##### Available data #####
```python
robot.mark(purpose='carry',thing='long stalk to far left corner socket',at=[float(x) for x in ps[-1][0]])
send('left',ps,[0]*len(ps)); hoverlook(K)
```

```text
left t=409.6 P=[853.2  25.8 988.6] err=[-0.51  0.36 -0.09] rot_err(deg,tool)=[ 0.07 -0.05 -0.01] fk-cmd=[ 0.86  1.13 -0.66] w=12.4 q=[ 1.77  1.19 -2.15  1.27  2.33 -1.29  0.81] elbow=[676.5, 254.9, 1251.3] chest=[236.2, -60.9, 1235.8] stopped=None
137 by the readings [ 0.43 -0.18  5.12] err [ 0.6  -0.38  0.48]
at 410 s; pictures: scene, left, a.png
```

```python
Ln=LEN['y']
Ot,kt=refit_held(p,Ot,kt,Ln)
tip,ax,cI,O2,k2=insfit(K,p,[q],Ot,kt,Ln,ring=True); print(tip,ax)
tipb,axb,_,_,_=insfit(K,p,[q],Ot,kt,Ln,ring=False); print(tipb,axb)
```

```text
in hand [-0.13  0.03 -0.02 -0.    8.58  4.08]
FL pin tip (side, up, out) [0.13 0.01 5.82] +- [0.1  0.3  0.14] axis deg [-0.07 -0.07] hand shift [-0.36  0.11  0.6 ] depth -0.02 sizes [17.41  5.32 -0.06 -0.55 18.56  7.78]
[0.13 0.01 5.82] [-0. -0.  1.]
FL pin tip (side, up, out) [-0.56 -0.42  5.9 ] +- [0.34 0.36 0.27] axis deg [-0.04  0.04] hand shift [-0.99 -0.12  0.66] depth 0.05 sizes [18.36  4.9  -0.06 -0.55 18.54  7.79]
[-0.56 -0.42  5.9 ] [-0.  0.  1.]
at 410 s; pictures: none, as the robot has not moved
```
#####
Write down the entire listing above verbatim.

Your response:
```python
robot.mark(purpose='carry',thing='long stalk to far left corner socket',at=[float(x) for x in ps[-1][0]])
send('left',ps,[0]*len(ps)); hoverlook(K)
```

```text
left t=409.6 P=[853.2  25.8 988.6] err=[-0.51  0.36 -0.09] rot_err(deg,tool)=[ 0.07 -0.05 -0.01] fk-cmd=[ 0.86  1.13 -0.66] w=12.4 q=[ 1.77  1.19 -2.15  1.27  2.33 -1.29  0.81] elbow=[676.5, 254.9, 1251.3] chest=[236.2, -60.9, 1235.8] stopped=None
137 by the readings [ 0.43 -0.18  5.12] err [ 0.6  -0.38  0.48]
at 410 s; pictures: scene, left, a.png
```

```python
Ln=LEN['y']
Ot,kt=refit_held(p,Ot,kt,Ln)
tip,ax,cI,O2,k2=insfit(K,p,[q],Ot,kt,Ln,ring=True); print(tip,ax)
tipb,axb,_,_,_=insfit(K,p,[q],Ot,kt,Ln,ring=False); print(tipb,axb)
```

```text
in hand [-0.13  0.03 -0.02 -0.    8.58  4.08]
FL pin tip (side, up, out) [0.13 0.01 5.82] +- [0.1  0.3  0.14] axis deg [-0.07 -0.07] hand shift [-0.36  0.11  0.6 ] depth -0.02 sizes [17.41  5.32 -0.06 -0.55 18.56  7.78]
[0.13 0.01 5.82] [-0. -0.  1.]
FL pin tip (side, up, out) [-0.56 -0.42  5.9 ] +- [0.34 0.36 0.27] axis deg [-0.04  0.04] hand shift [-0.99 -0.12  0.66] depth 0.05 sizes [18.36  4.9  -0.06 -0.55 18.54  7.79]
[-0.56 -0.42  5.9 ] [-0.  0.  1.]
at 410 s; pictures: none, as the robot has not moved
```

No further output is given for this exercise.